Guest blog post by Salim S. Abdool Karim & Quarraisha Abdool Karim
Co-Principal Investigators of the CAPRISA 004 Tenofovir Gel trial
On July 20, we announced, on behalf of our research team from the Centre for the AIDS Programme of Research (CAPRISA) in Durban, South Africa, that a microbicide gel—containing the antiretroviral drug tenofovir—reduces a woman’s chances of acquiring HIV by 39% and the genital herpes virus by 51%. Women who used the gel most consistently showed 54% protection against HIV infection. Now, for the first time in nearly three decades of research, we have a new technology, one that women can use and control, to prevent the sexual transmission of HIV.

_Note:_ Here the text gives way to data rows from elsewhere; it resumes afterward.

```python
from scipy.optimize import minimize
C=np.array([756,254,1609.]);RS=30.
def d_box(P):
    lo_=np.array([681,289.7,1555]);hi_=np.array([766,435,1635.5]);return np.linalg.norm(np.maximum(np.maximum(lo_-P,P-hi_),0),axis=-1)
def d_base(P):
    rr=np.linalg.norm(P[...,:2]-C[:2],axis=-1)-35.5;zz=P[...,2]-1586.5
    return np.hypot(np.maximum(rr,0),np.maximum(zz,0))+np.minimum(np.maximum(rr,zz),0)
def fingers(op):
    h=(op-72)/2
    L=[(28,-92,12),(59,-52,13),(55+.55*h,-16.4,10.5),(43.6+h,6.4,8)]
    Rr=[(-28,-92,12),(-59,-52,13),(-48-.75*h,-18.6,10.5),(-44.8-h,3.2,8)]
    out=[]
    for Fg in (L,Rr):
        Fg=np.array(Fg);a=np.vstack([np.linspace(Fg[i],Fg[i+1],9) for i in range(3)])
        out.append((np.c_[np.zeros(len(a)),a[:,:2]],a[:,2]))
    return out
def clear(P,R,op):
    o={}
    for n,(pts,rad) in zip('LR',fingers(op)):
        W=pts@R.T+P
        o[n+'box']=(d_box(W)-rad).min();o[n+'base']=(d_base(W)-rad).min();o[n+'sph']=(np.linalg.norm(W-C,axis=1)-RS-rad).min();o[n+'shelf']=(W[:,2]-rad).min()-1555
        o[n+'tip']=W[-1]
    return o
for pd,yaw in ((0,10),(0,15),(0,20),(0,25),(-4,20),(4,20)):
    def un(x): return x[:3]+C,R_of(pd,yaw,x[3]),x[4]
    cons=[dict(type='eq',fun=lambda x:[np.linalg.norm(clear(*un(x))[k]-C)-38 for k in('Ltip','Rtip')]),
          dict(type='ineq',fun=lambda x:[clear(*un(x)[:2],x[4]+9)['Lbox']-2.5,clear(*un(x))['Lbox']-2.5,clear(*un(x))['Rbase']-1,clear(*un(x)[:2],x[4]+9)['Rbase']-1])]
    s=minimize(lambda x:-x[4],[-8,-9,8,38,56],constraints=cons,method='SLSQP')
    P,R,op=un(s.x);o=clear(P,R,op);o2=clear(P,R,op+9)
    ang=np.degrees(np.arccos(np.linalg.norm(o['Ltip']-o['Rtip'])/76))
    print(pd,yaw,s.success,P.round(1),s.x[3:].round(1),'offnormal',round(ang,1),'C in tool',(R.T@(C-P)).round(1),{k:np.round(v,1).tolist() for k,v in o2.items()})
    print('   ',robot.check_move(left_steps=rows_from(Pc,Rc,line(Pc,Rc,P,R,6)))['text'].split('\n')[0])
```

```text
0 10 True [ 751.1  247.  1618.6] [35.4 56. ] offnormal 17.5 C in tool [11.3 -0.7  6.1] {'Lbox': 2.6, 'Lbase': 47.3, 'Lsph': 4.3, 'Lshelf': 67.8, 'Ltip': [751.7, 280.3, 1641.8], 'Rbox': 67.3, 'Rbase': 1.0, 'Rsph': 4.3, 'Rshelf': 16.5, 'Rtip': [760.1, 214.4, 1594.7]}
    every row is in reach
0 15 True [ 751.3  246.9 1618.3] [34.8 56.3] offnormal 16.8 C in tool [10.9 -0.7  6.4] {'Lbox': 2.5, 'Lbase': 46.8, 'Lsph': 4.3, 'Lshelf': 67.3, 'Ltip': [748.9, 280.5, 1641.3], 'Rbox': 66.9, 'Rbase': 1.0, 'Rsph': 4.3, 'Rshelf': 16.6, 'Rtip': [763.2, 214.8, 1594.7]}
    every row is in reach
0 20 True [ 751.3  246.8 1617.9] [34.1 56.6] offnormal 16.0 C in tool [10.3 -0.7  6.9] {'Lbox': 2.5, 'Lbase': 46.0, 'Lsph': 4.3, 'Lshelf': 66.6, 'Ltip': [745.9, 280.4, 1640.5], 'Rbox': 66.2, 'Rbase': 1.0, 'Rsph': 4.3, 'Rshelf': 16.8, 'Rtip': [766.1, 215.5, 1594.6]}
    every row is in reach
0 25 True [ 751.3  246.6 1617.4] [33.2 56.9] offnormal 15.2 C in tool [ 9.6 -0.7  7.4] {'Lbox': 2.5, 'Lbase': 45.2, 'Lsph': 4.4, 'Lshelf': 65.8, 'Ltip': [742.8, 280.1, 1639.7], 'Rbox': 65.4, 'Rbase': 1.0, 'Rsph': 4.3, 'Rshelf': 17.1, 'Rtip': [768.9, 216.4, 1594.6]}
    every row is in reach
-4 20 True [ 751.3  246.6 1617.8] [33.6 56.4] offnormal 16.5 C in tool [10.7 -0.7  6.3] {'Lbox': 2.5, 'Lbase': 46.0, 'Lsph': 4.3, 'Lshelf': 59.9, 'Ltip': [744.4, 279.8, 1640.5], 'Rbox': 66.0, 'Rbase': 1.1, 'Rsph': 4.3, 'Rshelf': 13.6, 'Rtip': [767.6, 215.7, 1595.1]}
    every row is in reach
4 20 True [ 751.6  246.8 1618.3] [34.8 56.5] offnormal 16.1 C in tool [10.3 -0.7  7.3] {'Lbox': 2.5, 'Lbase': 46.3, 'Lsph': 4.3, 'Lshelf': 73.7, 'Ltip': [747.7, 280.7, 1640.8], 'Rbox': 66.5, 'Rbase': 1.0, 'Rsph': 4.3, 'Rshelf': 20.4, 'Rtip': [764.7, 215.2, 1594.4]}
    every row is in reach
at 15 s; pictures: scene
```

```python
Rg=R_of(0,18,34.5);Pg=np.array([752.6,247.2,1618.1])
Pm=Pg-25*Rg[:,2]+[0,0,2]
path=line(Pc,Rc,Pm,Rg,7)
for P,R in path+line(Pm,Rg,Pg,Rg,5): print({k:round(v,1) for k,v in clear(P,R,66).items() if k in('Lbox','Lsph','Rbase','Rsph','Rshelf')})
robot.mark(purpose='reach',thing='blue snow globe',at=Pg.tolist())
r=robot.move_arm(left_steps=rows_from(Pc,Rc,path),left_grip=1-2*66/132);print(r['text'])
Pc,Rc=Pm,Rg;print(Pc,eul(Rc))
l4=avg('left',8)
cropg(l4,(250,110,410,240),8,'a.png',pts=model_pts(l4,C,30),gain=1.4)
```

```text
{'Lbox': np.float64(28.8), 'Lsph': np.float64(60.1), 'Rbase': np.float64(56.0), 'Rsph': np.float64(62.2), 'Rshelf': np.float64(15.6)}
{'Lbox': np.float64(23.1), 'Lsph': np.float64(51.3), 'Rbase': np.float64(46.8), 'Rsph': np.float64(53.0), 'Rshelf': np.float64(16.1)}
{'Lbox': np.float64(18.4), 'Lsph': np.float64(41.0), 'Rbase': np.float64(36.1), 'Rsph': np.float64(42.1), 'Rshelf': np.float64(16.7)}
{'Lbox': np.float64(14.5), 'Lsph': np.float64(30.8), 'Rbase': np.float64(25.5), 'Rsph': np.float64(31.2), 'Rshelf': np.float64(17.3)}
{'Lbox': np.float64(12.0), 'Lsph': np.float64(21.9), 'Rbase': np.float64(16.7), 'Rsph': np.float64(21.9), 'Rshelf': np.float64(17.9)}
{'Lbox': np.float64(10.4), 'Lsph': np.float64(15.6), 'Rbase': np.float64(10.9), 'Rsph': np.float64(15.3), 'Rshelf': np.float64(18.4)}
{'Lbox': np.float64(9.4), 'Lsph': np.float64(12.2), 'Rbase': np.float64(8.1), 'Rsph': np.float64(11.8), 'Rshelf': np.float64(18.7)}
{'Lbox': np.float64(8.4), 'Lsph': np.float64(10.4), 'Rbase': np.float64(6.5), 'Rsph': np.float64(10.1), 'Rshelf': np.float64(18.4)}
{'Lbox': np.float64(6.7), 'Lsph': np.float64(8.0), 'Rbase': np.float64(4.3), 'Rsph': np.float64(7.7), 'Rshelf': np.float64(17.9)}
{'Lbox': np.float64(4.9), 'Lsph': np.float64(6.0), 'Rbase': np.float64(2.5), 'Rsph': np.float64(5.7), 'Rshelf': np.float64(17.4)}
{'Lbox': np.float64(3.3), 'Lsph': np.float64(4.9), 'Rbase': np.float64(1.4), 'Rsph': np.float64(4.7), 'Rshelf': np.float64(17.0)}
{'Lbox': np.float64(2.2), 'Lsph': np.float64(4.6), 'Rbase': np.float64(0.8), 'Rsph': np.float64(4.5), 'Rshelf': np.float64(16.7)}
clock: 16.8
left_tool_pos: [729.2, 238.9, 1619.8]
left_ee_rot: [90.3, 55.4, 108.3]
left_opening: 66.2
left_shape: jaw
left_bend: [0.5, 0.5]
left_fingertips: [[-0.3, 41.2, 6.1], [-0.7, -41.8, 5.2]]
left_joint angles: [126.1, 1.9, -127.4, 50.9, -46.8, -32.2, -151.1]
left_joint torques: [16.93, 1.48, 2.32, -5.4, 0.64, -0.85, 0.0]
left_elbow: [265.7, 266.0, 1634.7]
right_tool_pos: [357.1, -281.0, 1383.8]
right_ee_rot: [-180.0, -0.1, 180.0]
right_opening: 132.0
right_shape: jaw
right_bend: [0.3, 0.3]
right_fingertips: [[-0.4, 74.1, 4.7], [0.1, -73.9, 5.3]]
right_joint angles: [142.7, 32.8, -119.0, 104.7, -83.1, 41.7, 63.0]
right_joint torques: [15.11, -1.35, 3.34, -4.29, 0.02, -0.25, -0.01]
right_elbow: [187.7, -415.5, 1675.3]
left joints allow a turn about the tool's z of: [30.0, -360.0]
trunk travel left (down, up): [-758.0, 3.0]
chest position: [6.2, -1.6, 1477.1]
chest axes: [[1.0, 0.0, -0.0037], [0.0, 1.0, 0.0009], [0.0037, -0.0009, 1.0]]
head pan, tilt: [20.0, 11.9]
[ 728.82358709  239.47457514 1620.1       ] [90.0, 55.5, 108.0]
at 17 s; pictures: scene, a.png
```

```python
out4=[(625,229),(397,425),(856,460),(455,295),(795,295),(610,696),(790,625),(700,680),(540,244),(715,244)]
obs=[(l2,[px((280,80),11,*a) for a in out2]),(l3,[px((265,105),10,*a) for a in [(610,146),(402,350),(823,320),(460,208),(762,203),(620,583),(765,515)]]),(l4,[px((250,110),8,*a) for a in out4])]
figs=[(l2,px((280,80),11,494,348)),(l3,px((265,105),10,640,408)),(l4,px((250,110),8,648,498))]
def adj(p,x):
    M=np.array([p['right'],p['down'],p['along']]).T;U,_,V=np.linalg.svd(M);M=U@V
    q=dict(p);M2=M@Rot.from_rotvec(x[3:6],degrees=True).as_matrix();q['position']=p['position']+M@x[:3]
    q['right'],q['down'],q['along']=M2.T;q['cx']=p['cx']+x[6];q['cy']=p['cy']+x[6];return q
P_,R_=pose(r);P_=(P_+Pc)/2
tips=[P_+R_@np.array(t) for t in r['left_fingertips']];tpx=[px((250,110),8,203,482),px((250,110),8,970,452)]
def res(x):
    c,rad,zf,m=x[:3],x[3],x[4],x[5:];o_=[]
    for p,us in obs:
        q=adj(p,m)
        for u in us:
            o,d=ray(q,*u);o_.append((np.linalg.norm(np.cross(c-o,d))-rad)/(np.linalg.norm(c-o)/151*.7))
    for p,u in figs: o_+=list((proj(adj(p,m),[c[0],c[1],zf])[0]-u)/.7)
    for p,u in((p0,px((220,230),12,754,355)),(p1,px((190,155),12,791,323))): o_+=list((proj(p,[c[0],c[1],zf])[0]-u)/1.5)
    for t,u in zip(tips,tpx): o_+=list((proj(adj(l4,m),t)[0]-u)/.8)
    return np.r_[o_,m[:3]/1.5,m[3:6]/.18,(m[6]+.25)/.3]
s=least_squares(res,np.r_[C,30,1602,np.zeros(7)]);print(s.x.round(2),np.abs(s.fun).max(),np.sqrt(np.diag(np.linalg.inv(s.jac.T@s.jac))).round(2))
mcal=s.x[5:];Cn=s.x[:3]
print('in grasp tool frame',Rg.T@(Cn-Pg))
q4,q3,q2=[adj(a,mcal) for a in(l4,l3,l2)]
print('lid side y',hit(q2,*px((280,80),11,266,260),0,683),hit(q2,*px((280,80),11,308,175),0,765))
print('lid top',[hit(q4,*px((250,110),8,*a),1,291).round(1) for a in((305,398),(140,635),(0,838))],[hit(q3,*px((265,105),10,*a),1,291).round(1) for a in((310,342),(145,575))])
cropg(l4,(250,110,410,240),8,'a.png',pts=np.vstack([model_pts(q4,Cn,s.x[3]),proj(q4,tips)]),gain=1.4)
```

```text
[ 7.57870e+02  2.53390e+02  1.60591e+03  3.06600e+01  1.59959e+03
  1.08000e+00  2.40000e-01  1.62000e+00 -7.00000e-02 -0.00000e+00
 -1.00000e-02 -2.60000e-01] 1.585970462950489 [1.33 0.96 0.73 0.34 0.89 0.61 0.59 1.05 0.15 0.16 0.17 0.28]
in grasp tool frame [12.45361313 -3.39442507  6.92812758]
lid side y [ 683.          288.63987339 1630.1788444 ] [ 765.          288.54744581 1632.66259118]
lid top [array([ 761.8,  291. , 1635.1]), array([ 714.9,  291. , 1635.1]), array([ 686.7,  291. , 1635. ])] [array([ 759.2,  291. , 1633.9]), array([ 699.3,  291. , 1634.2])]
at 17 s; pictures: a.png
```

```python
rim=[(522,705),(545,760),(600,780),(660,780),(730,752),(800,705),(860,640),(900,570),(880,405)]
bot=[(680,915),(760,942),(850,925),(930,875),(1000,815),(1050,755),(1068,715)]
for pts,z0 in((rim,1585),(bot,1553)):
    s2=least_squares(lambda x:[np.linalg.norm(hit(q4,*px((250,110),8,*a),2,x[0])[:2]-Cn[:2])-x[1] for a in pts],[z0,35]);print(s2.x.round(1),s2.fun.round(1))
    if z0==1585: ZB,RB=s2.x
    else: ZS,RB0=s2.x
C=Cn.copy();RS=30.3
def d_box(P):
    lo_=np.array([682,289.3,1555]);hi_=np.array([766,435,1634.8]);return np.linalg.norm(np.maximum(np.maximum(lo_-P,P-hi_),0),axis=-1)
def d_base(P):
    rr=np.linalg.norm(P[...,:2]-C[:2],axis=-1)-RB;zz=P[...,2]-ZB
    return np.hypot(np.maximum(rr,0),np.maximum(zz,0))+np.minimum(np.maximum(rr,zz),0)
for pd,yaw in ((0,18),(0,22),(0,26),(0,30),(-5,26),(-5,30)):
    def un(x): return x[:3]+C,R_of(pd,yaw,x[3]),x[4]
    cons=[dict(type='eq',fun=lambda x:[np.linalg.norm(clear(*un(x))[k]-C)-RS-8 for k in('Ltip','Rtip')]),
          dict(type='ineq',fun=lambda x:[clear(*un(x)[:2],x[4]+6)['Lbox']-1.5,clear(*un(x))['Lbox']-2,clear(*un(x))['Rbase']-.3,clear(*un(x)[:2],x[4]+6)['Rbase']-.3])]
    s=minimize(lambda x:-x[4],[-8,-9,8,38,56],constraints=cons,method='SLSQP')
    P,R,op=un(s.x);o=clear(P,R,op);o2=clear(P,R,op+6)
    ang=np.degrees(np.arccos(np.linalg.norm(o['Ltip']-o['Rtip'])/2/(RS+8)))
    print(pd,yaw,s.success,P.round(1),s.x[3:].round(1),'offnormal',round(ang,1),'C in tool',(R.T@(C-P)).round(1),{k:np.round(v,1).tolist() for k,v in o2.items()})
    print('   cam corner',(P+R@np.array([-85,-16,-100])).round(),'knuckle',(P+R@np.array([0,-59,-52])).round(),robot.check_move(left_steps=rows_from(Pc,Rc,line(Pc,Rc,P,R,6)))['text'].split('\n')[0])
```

All of us who have a stake in HIV prevention—scientists, policy-makers, international and community advocates and funders—now have greater impetus to accelerate the research on the use of antiretroviral based strategies for prevention. More than half a dozen trials are currently investigating oral or vaginal formulations of antiretroviral drugs. Many of these will be completed within the next two or three years, and other trials are urgently needed to corroborate and extend the results of the CAPRISA 004 trial. Specifically, additional safety information on use of tenofovir gel in pregnant women, women with hepatitis B virus infection, in women younger than 18 years and in women with renal impairment would be helpful to ease scale-up and wide-spread implementation with the eventual objective of regulatory licensure, a goal which may be another 3-5 years away.
There are many challenges as we consider the next steps including the nature of the additional research required, the considerations in designing future implementation, plans to investigate methods of reducing cost of the gel and local manufacturing, etc. A laudable first step is the joint leadership of UNAIDS and WHO, with financial support from UNAIDS, WHO and USAID, in organizing a consultation of major stakeholders in late August, which is being hosted by the South African government, on the next steps for tenofovir gel. The task of preparing for future implementation in a timely fashion, is daunting. The potential of wide scale delivery of antiretroviral products for prevention will provide many challenges to scientists, public health practitioners, policy-makers and communities in considering the logistics of providing access to the most vulnerable populations. It will not be simple: the task raises enormous ethical, medical, and economic challenges. Small scale model implementation studies need to be initiated now to provide valuable information and guidance for expanding the future delivery of a topical or oral antiretroviral based prevention to national levels.
We are in the midst of a global economic downturn and competing priorities have diverted resources that might have expedited research on antiretroviral strategies for prevention. Governments, communities, funders, and health experts must work together to ensure that this new way of preventing HIV attains regulatory licensure expeditiously and becomes readily available and accessible to women globally as soon as possible thereafter.